I- O ambito dos recursos para os tribunais superiores delimita-se nas conclusões das alegações dos recorrentes.
II- As nulidades das sentenças ou acordãos são taxativamente indicadas na lei: artigos 668, n. 1, e 716, n. 1, do Codigo de Processo Civil.
III- A nulidade da alinea b) do n. 1 do artigo
668 do Codigo de Processo Civil verifica-se quando numa sentença ou acordão não se especificam os factos provados que justificam a decisão
- falta de fundamentação de facto - e ou as razões de direito em que o(os) julgador(es) se baseou(aram) para decidir(em), no sentido em que se decidiu, com a menção expressa da lei ou dos principios legais em que se apoiou(aram) - falta de fundamentação de direito.
IV- A nulidade da alinea d) do n. 1 do artigo
668 do Codigo de Processo Civil verifica-se quando o julgador infringe o seu dever de "resolver todas as questões que as partes tenham submetido a sua apreciação, exceptuadas aquelas cuja decisão esteja prejudicada pela solução dada a outras", consignado na primeira parte do artigo 660 do Codigo de Processo Civil e que conduz a omissão de pronuncia, ou quando o julgador infringe o seu dever de não se ocupar "senão das questões suscitadas pelas partes, salvo se a lei lhe permitir ou impuser, o conhecimento oficioso de outras", consignado na segunda parte do mesmo artigo 660 e que conduz ao excesso de pronuncia.
V- Não enferma nem de excesso nem de omissão de pronuncia o acordão que conhecendo prioritariamente, por imposição de lei - artigo
3 da Lei de Processo nos Tribunais Administrativos- da competencia da 1 Secção do Supremo Tribunal Administrativo considerou esta incompetente, sem que tal questão tivesse sido levantada e que, por isso, não conheceu das questões suscitadas pelo recorrente.

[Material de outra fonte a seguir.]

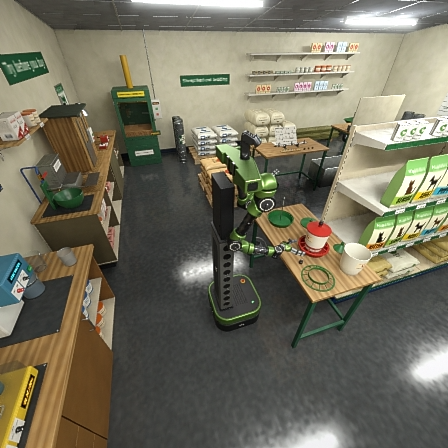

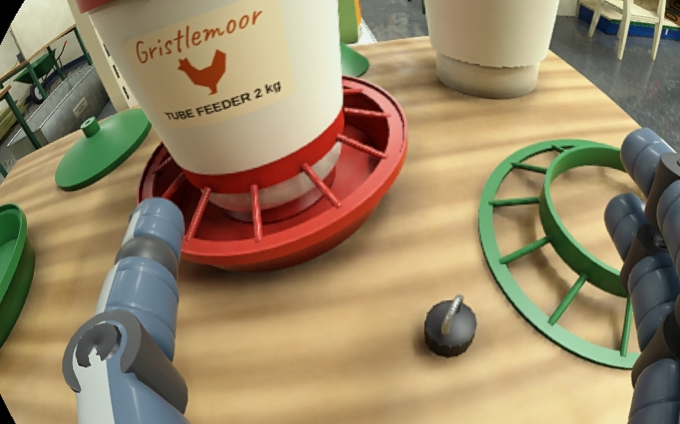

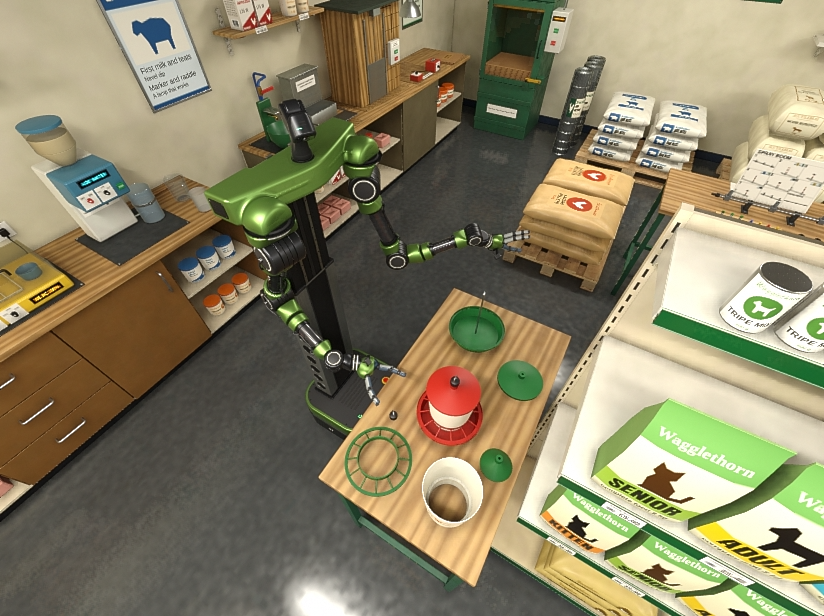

VI- Um aresto que indeferiu uma reclamação que visava o esclarecimento de alegadas obscuridades ou ambiguidade de outro, não e recorrivel, atento o n. 2 do artigo 670 do Codigo de Processo Civil.
VII- E uma questão de direito apurar o sentido juridicamente relevante da vontade manifestada por quem se dirige a um tribunal a requerer uma providencia e dai concluir se visava interpor um recurso contencioso ou intentar uma acção de condenação.
VIII- Em contencioso administrativo vigora o principio dispositivo, ainda que tambem em certos aspectos vigore o principio inquisitorio.